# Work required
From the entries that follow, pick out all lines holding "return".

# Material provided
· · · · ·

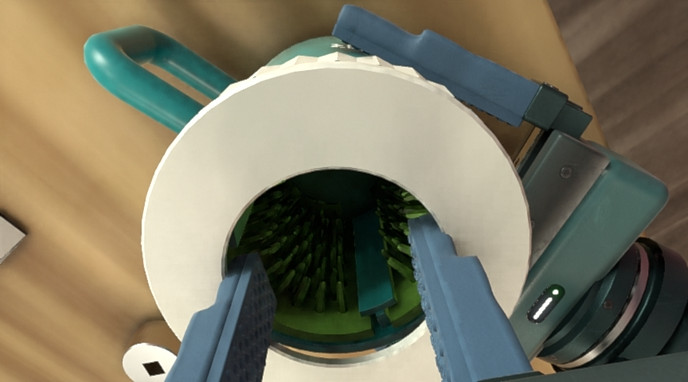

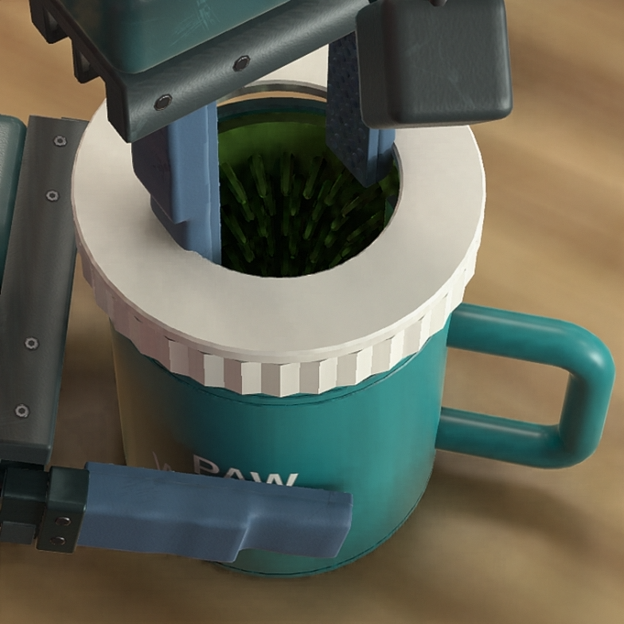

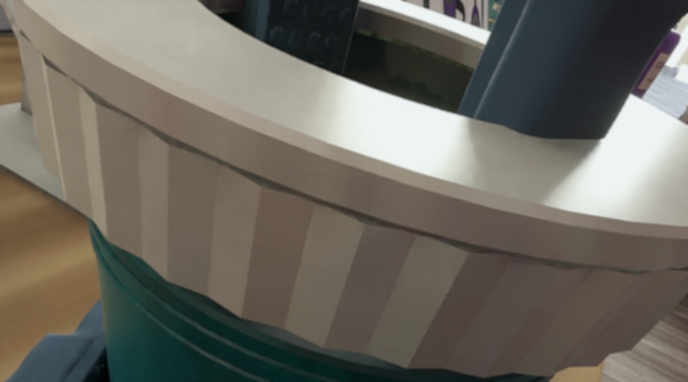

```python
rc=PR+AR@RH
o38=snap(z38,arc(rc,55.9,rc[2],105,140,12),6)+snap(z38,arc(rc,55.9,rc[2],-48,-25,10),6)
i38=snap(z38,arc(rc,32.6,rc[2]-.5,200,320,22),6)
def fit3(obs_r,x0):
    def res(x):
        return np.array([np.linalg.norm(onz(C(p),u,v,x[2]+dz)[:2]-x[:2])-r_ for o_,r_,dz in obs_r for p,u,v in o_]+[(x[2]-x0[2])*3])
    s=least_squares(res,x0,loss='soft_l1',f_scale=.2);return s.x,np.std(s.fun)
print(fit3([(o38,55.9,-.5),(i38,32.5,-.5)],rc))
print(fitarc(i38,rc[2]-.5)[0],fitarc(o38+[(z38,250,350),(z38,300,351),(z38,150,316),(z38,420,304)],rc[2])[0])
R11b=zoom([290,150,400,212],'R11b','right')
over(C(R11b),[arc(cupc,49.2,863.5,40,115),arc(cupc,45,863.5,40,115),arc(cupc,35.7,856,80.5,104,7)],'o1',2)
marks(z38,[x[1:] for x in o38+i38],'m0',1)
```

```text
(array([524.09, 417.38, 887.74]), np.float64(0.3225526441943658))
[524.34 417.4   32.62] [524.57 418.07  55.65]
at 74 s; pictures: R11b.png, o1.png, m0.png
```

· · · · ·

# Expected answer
        return np.array([np.linalg.norm(onz(C(p),u,v,x[2]+dz)[:2]-x[:2])-r_ for o_,r_,dz in obs_r for p,u,v in o_]+[(x[2]-x0[2])*3])
    s=least_squares(res,x0,loss='soft_l1',f_scale=.2);return s.x,np.std(s.fun)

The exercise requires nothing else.